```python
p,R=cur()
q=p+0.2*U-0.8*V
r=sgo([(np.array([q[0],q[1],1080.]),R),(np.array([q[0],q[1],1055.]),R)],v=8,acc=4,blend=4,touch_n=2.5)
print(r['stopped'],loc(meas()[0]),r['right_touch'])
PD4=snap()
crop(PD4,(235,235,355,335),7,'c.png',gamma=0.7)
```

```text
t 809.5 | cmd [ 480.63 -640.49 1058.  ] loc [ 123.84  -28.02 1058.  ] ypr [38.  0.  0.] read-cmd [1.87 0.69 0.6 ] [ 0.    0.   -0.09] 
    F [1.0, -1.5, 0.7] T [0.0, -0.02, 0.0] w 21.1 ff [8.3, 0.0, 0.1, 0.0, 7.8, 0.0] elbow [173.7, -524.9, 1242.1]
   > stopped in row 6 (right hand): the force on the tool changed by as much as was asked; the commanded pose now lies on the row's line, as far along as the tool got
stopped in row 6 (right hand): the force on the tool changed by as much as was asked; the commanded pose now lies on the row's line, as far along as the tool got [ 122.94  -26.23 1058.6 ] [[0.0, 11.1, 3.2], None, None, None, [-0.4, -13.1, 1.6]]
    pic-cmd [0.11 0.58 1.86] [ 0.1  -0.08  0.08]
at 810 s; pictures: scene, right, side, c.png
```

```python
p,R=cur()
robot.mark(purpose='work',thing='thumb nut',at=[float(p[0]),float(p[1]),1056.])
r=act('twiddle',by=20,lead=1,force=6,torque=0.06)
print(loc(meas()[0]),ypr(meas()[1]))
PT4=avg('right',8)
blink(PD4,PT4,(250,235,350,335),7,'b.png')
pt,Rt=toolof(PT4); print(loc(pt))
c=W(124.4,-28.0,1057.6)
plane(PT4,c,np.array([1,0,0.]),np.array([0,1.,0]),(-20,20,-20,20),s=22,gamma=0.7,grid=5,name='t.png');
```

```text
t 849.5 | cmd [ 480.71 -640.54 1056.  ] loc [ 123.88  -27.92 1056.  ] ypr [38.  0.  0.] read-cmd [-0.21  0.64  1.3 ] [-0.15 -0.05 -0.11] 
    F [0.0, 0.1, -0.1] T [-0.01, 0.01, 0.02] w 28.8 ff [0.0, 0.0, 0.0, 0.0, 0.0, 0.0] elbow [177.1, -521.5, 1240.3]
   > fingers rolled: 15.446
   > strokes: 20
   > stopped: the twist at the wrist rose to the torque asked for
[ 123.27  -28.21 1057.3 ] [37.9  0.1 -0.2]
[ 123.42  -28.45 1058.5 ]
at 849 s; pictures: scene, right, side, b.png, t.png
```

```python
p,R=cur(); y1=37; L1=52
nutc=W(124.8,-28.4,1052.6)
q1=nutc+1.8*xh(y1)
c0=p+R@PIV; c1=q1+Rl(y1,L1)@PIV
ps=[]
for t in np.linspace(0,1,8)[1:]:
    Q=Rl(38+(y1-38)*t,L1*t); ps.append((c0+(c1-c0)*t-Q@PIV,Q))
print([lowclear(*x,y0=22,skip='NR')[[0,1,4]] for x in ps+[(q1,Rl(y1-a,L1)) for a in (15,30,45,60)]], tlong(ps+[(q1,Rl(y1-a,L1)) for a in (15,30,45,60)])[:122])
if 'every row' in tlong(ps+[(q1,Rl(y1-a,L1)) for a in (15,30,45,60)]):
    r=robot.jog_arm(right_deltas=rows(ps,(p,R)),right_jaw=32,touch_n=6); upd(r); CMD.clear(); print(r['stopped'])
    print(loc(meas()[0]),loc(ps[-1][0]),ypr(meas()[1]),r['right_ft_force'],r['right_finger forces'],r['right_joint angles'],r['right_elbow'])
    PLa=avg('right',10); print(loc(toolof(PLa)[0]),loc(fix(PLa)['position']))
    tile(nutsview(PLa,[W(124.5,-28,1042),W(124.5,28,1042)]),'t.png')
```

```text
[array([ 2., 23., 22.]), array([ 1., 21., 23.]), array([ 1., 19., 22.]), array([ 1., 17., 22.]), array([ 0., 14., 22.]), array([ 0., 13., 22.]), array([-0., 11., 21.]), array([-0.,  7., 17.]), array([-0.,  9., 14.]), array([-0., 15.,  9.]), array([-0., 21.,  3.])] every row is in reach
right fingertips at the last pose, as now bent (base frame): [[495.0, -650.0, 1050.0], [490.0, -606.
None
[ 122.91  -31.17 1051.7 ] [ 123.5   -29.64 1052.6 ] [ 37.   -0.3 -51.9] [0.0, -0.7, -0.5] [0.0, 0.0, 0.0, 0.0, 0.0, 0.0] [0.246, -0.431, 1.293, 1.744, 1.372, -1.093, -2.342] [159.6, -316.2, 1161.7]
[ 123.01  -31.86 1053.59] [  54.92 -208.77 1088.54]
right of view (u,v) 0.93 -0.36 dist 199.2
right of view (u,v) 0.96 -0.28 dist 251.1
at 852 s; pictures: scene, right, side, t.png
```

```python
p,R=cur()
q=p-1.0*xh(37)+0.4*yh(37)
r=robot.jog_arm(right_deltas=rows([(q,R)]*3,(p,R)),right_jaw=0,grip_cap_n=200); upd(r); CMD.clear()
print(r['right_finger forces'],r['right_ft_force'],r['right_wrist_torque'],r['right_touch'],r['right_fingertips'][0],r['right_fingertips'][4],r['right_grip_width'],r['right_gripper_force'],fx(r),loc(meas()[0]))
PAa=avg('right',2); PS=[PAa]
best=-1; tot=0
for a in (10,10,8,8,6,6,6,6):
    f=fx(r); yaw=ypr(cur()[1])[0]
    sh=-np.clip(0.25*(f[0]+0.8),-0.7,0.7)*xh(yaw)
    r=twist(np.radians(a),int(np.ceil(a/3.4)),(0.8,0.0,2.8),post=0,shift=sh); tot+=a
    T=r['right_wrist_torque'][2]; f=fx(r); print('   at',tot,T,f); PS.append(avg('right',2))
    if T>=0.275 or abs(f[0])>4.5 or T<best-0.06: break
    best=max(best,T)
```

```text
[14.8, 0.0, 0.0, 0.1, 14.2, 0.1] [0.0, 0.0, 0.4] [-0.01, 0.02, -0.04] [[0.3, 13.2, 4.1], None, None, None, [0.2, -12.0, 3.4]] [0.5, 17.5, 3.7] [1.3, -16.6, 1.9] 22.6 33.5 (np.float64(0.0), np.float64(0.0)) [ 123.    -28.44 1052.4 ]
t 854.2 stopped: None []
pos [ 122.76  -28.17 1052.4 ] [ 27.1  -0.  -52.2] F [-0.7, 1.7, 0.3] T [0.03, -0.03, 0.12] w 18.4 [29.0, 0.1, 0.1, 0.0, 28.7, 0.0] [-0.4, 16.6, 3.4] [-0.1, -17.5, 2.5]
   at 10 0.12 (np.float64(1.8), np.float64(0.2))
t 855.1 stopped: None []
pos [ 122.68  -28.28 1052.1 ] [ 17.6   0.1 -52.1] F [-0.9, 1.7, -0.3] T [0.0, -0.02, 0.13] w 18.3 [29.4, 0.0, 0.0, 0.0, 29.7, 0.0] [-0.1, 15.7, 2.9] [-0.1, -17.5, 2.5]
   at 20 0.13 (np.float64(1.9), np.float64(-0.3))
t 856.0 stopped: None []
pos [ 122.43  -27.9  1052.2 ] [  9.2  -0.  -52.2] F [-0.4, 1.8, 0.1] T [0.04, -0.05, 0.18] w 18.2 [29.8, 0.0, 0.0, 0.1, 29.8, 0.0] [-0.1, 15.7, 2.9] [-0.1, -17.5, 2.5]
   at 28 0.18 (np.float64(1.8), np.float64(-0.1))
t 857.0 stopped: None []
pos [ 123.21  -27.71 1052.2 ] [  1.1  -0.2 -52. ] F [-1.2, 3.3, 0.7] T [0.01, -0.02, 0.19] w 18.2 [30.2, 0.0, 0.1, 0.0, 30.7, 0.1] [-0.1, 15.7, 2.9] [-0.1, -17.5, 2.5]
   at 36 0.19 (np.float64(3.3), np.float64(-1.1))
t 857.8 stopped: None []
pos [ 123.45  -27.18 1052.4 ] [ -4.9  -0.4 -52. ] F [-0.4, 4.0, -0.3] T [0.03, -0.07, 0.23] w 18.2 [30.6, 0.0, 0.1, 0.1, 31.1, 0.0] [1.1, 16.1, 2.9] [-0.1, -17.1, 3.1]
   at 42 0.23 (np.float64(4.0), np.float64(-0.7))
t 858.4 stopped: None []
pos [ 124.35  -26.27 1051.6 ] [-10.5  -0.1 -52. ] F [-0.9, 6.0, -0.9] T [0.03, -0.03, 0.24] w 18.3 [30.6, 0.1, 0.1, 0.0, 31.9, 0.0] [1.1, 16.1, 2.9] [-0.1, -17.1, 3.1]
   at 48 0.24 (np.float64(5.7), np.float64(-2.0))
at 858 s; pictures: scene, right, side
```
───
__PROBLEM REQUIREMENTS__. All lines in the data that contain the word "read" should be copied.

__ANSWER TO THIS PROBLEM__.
t 809.5 | cmd [ 480.63 -640.49 1058.  ] loc [ 123.84  -28.02 1058.  ] ypr [38.  0.  0.] read-cmd [1.87 0.69 0.6 ] [ 0.    0.   -0.09] 
t 849.5 | cmd [ 480.71 -640.54 1056.  ] loc [ 123.88  -27.92 1056.  ] ypr [38.  0.  0.] read-cmd [-0.21  0.64  1.3 ] [-0.15 -0.05 -0.11] 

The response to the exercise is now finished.